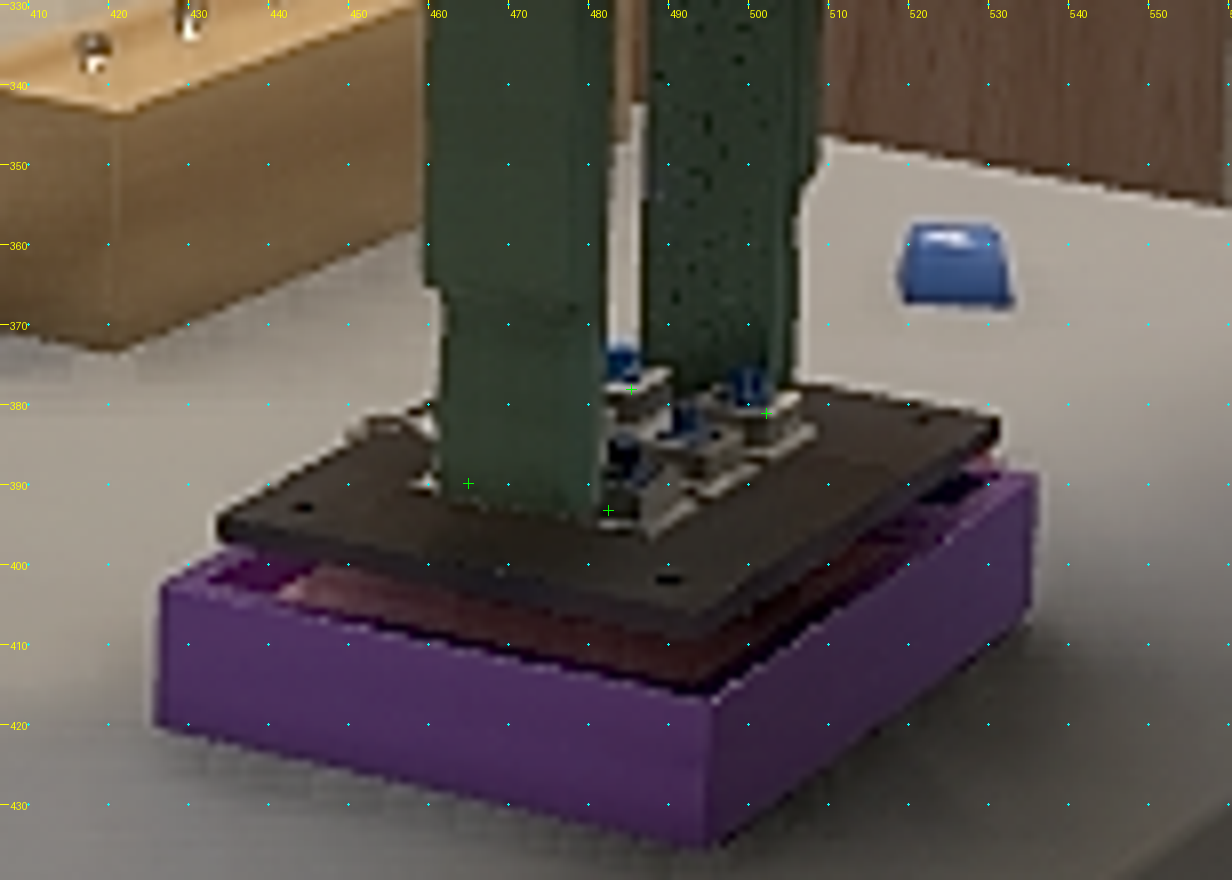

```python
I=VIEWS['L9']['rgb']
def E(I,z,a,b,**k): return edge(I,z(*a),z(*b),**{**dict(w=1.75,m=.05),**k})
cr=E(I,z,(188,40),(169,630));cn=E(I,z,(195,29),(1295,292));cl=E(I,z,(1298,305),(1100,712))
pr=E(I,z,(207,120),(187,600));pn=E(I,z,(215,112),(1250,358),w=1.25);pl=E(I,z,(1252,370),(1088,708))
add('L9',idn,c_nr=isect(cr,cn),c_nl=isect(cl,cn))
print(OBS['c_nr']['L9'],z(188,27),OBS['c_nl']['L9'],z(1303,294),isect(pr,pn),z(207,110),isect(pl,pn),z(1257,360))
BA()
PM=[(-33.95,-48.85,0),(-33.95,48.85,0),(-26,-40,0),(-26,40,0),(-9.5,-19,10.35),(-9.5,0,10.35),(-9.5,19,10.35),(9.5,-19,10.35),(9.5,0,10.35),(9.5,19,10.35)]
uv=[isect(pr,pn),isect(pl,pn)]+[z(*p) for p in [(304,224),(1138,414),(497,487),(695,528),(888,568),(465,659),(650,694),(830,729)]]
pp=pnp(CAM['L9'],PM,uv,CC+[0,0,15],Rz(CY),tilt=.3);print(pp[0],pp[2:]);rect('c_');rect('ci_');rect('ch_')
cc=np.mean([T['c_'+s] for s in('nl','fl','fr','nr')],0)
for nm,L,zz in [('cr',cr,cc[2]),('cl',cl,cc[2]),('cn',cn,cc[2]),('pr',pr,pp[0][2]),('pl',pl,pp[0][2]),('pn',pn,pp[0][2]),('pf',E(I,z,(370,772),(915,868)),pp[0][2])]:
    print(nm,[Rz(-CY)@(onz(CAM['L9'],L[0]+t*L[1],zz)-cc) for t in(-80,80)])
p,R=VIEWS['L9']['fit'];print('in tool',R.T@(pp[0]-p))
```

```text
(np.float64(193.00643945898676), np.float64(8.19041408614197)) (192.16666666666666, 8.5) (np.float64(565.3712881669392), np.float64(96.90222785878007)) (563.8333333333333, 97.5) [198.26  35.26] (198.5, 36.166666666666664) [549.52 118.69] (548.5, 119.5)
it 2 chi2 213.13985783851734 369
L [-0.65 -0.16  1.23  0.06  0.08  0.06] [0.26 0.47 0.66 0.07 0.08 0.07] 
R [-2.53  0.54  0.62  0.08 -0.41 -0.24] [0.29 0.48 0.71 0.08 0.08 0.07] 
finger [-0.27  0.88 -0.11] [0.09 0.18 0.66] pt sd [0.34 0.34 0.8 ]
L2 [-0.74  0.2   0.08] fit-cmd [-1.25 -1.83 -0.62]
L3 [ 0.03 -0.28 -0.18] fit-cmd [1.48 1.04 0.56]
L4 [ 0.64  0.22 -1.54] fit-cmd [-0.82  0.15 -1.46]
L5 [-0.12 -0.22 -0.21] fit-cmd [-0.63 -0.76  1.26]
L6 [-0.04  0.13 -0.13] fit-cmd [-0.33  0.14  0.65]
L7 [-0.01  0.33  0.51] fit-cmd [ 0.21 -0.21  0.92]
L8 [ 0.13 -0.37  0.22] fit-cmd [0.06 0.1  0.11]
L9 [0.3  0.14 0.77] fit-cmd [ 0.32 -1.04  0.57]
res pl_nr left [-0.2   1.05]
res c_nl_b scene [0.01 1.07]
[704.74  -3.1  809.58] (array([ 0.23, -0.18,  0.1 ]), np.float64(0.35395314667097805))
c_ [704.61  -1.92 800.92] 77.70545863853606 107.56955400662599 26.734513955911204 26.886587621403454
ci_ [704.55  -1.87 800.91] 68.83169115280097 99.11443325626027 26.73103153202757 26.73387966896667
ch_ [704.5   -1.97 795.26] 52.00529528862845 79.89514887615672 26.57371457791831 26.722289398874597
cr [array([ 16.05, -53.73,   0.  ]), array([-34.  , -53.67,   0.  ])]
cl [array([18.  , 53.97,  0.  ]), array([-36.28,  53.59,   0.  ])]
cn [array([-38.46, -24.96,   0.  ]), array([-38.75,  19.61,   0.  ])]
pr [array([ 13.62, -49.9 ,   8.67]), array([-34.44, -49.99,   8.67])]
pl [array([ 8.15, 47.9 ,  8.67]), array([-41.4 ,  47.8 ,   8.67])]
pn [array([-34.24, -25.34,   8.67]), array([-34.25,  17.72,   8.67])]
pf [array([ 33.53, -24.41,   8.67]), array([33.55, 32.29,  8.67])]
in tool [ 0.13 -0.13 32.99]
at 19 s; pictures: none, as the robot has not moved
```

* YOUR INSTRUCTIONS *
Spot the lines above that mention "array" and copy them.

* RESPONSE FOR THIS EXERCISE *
[704.74  -3.1  809.58] (array([ 0.23, -0.18,  0.1 ]), np.float64(0.35395314667097805))
cr [array([ 16.05, -53.73,   0.  ]), array([-34.  , -53.67,   0.  ])]
cl [array([18.  , 53.97,  0.  ]), array([-36.28,  53.59,   0.  ])]
cn [array([-38.46, -24.96,   0.  ]), array([-38.75,  19.61,   0.  ])]
pr [array([ 13.62, -49.9 ,   8.67]), array([-34.44, -49.99,   8.67])]
pl [array([ 8.15, 47.9 ,  8.67]), array([-41.4 ,  47.8 ,   8.67])]
pn [array([-34.24, -25.34,   8.67]), array([-34.25,  17.72,   8.67])]
pf [array([ 33.53, -24.41,   8.67]), array([33.55, 32.29,  8.67])]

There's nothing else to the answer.